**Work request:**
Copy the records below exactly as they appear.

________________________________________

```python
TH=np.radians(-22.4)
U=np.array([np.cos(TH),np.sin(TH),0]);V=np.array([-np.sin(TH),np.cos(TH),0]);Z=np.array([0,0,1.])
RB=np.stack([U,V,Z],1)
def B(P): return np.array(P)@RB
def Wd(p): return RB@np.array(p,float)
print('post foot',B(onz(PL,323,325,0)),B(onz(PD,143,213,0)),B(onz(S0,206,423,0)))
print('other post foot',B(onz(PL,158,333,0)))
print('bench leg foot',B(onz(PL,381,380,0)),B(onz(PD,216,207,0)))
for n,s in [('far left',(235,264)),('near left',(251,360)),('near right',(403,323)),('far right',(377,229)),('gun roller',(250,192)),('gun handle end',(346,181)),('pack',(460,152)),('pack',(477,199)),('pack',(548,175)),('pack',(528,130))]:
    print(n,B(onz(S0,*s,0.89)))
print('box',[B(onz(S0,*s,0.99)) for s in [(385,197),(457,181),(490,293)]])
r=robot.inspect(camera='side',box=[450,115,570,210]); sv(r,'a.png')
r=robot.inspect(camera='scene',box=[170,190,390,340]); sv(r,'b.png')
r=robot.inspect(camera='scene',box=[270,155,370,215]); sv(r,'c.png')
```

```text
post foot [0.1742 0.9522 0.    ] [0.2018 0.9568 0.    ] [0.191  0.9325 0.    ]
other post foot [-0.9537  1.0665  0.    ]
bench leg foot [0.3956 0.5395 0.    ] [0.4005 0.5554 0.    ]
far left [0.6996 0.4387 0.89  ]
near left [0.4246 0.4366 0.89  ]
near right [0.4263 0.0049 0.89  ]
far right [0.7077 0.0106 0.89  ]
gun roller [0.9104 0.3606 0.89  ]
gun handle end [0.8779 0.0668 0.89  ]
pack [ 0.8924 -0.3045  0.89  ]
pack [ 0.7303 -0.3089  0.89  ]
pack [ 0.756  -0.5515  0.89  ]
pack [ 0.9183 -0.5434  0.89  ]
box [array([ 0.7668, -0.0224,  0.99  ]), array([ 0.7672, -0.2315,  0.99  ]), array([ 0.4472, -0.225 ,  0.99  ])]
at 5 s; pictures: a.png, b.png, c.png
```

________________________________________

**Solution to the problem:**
```python
TH=np.radians(-22.4)
U=np.array([np.cos(TH),np.sin(TH),0]);V=np.array([-np.sin(TH),np.cos(TH),0]);Z=np.array([0,0,1.])
RB=np.stack([U,V,Z],1)
def B(P): return np.array(P)@RB
def Wd(p): return RB@np.array(p,float)
print('post foot',B(onz(PL,323,325,0)),B(onz(PD,143,213,0)),B(onz(S0,206,423,0)))
print('other post foot',B(onz(PL,158,333,0)))
print('bench leg foot',B(onz(PL,381,380,0)),B(onz(PD,216,207,0)))
for n,s in [('far left',(235,264)),('near left',(251,360)),('near right',(403,323)),('far right',(377,229)),('gun roller',(250,192)),('gun handle end',(346,181)),('pack',(460,152)),('pack',(477,199)),('pack',(548,175)),('pack',(528,130))]:
    print(n,B(onz(S0,*s,0.89)))
print('box',[B(onz(S0,*s,0.99)) for s in [(385,197),(457,181),(490,293)]])
r=robot.inspect(camera='side',box=[450,115,570,210]); sv(r,'a.png')
r=robot.inspect(camera='scene',box=[170,190,390,340]); sv(r,'b.png')
r=robot.inspect(camera='scene',box=[270,155,370,215]); sv(r,'c.png')
```

```text
post foot [0.1742 0.9522 0.    ] [0.2018 0.9568 0.    ] [0.191  0.9325 0.    ]
other post foot [-0.9537  1.0665  0.    ]
bench leg foot [0.3956 0.5395 0.    ] [0.4005 0.5554 0.    ]
far left [0.6996 0.4387 0.89  ]
near left [0.4246 0.4366 0.89  ]
near right [0.4263 0.0049 0.89  ]
far right [0.7077 0.0106 0.89  ]
gun roller [0.9104 0.3606 0.89  ]
gun handle end [0.8779 0.0668 0.89  ]
pack [ 0.8924 -0.3045  0.89  ]
pack [ 0.7303 -0.3089  0.89  ]
pack [ 0.756  -0.5515  0.89  ]
pack [ 0.9183 -0.5434  0.89  ]
box [array([ 0.7668, -0.0224,  0.99  ]), array([ 0.7672, -0.2315,  0.99  ]), array([ 0.4472, -0.225 ,  0.99  ])]
at 5 s; pictures: a.png, b.png, c.png
```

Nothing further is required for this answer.